In our case, Miranda's definition amounts to the subsequent complex structure on $X$. Define the two sets $U_1\colon =\{[x:y:z]\in \mathbb{P}^2 \vert \ y\neq 0\}$ and $U_2\colon =\{[x:y:z]\in \mathbb{P}^2 \vert \ z\neq 0\}$. Since $a\neq 0$, we can cover $X$ by the sets $X\cap U_1$ and $X\cap U_2$, which are open in $X$. The charts of $X$ are constructed by employing the Implicit Function Theorem. More explicitly, if $p\in U_1\cap X$, consider the dehomogenization $F(u,1,v)$. Then we have $\frac{\partial F}{\partial u}(u,1,v)=a\neq 0$, and a chart of $X$ near $p$ is given by $\psi_1([x:y:z])=z/y$. Similarly, if $p\in U_2\cap X$, then $\psi_2([x:y:z])=y/z$ defines a chart of $X$ near $p$.
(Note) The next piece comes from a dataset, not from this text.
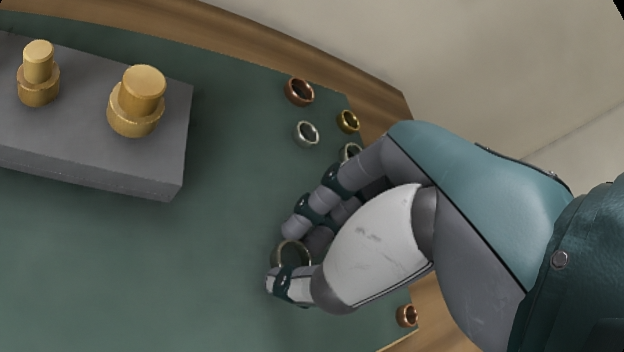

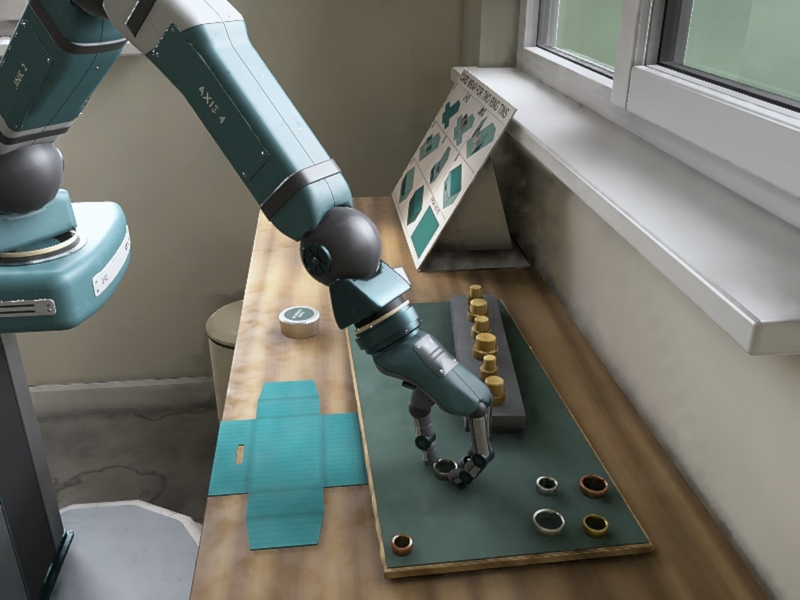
Now, an atlas of $\mathbb{P}^1$ is given by $\phi_1\colon V_1\rightarrow \mathbb{C}; [z:w]\mapsto w/z$ and $\phi_2\colon V_2\rightarrow \mathbb{C}; [z:w]\mapsto z/w$, where $V_1\colon=\{[z:w]\in \mathbb{P}^1\vert z\neq 0\}$ and $V_2\colon=\{[z:w]\in \mathbb{P}^1\vert w\neq 0\}$. The inverses of $\phi_1$ and $\phi_2$ read as $\phi_1^{-1}(w)=[1:w]$ and $\phi_2^{-1}(z)=[z:1]$, respectively. Observe that, wherever it is defined, for $i,j\in \{1,2\}$, the composition $\psi_i\circ \iota \circ \phi^{-1}_j$ is equal either to the holomorphic function $\mathbb{C}\setminus\{0\}\rightarrow \mathbb{C}\setminus\{0\};z\mapsto 1/z$ or to the holomorphic function $\mathbb{C}\rightarrow \mathbb{C};z\mapsto z$. Thus, the mapping $\iota$ is holomorphic.
A: Another less explicit argument involving slightly more advanced tools goes as follows.
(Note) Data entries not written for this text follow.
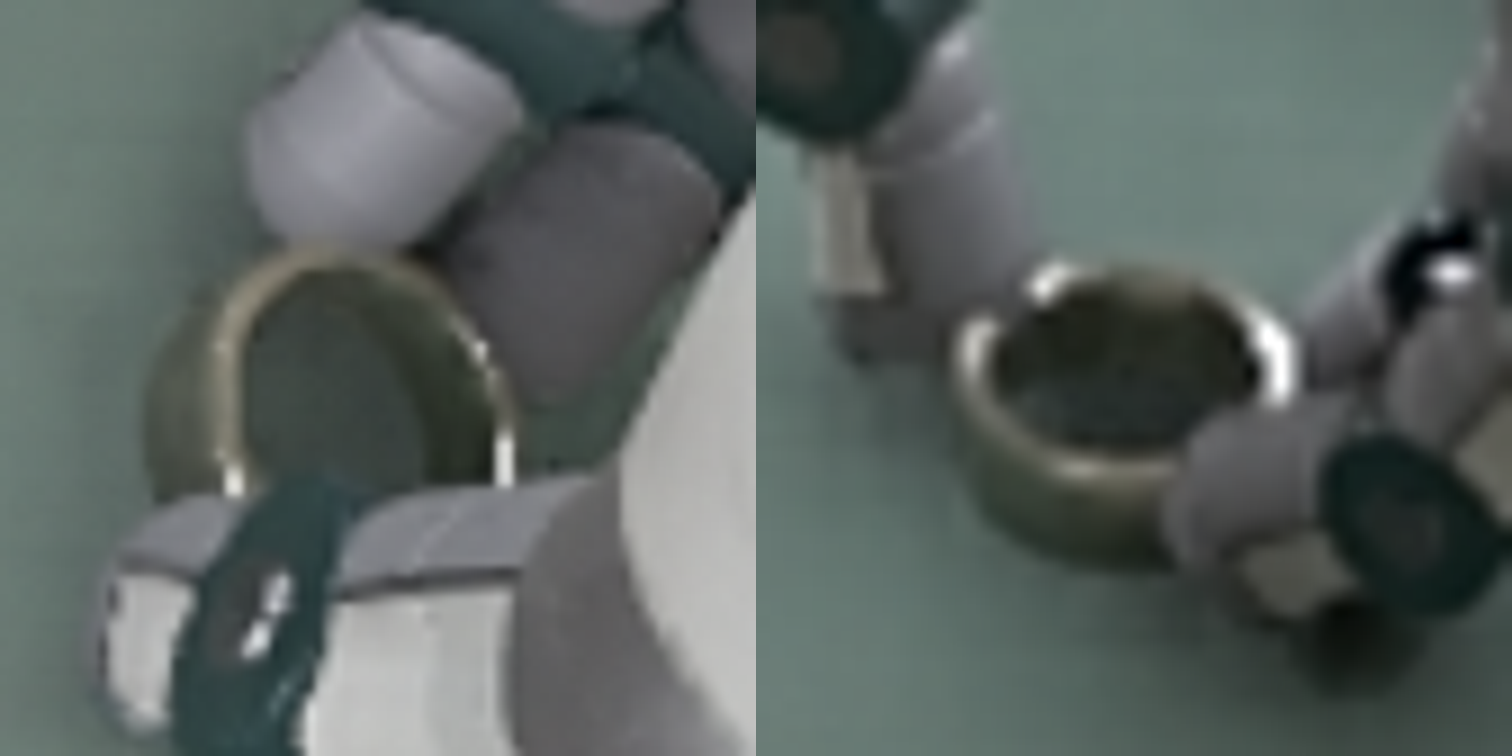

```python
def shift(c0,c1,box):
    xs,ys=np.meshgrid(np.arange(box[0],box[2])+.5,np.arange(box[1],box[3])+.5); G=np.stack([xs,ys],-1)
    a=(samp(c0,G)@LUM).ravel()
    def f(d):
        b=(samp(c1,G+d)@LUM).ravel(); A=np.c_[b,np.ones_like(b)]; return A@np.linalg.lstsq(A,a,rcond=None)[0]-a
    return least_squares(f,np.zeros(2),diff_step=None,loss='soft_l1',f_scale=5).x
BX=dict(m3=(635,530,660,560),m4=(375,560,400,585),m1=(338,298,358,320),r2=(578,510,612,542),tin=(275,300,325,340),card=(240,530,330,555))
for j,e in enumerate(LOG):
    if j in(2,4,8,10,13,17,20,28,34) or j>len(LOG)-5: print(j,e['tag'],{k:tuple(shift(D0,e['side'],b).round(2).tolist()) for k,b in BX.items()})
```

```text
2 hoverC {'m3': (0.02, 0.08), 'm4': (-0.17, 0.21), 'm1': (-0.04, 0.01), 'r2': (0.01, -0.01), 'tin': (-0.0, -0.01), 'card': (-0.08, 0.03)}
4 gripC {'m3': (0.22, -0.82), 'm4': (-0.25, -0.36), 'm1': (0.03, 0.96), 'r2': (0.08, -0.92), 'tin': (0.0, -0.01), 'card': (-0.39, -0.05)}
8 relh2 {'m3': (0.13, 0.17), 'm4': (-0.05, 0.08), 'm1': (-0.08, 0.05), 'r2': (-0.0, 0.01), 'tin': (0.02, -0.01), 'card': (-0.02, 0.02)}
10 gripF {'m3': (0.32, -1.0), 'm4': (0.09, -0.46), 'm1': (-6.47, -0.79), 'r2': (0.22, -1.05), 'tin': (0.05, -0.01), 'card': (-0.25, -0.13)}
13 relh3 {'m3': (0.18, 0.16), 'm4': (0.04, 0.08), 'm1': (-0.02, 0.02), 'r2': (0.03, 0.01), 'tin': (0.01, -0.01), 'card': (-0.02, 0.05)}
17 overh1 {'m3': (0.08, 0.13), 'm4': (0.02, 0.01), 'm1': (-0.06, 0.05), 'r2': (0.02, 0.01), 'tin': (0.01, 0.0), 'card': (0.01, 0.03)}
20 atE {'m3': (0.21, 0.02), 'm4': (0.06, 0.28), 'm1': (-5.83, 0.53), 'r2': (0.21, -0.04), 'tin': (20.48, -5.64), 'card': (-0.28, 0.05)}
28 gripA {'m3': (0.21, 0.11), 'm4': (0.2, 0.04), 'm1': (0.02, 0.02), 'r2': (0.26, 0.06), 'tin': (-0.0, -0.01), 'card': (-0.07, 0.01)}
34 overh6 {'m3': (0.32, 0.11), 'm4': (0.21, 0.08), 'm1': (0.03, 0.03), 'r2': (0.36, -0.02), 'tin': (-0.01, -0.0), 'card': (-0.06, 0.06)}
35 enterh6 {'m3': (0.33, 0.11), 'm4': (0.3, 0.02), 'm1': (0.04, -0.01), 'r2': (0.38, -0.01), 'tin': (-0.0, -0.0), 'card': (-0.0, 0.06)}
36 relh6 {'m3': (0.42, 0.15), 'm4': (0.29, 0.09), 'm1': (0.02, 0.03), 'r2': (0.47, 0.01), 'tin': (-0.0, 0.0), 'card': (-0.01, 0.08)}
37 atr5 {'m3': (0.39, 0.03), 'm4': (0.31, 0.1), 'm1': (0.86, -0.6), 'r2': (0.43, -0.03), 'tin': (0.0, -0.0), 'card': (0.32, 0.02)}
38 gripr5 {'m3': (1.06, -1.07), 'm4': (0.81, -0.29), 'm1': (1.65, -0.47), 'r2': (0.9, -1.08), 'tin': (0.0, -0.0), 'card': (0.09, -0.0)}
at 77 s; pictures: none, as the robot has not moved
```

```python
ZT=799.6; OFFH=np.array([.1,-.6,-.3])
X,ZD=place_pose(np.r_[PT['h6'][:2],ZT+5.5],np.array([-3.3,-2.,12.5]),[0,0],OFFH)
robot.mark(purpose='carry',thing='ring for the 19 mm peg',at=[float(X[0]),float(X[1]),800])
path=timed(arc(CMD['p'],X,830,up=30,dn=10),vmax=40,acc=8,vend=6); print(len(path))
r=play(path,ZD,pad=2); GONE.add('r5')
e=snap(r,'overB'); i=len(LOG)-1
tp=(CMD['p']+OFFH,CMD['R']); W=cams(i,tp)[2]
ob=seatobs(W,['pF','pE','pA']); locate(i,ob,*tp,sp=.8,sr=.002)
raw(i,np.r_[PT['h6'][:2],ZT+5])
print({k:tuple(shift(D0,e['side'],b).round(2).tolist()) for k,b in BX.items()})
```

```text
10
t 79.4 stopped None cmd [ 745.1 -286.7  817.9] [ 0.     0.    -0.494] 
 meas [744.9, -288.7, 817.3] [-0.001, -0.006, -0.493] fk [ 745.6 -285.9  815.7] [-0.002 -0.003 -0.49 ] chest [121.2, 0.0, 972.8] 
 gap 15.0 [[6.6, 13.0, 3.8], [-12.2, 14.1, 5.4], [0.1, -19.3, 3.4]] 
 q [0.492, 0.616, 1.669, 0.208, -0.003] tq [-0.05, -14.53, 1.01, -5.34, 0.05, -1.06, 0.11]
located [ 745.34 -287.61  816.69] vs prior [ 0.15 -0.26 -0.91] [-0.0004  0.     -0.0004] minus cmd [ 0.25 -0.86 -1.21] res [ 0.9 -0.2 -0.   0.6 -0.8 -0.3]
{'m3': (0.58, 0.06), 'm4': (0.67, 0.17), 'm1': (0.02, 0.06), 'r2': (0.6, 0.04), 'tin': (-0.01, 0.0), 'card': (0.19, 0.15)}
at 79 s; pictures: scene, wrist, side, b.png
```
The smooth projective plane curve $X$ has degree $1$.
By Plücker's formula, it thus has genus $0$. Any smooth projective plane curve is a compact Riemann surface. Since any compact Riemann surface of genus $0$ is isomorphic to the complex projective line (I will give a precise reference later), it follows that $X$ is isomorphic to the complex projective line.
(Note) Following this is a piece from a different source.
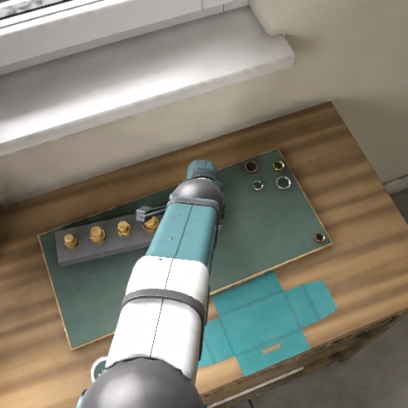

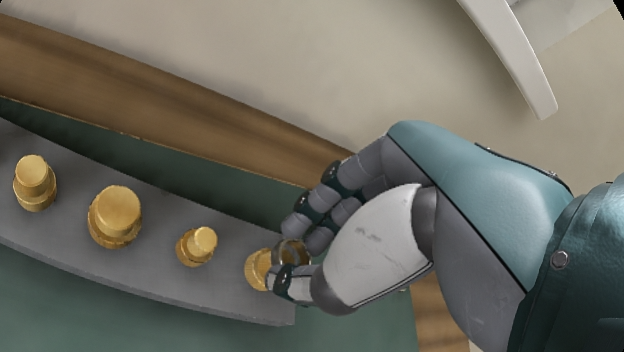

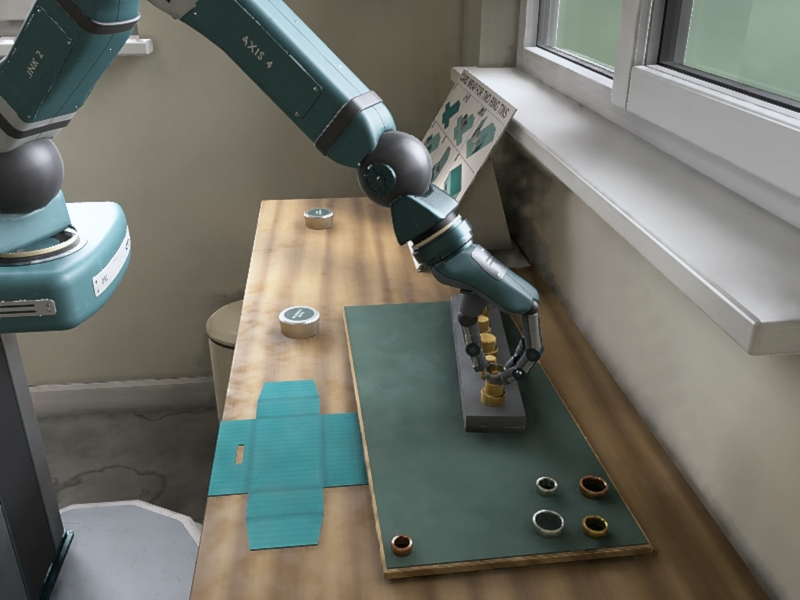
As a side remark, the argument above is kind of circular. At least, the proof of Plücker's formula which I know uses the fact that for any smooth projective plane curve $Y$ of degree $d$ one of the three projections $Y\rightarrow \mathbb{P}^1$, e.g. $[x:y:z]\mapsto [y:z]$, is a well-defined holomorphic mapping of degree $d$. In our case, this is precisely the claim that there exists a holomorphic mapping $X\rightarrow \mathbb{P}^1$ of degree $1$, i.e. an isomorphism.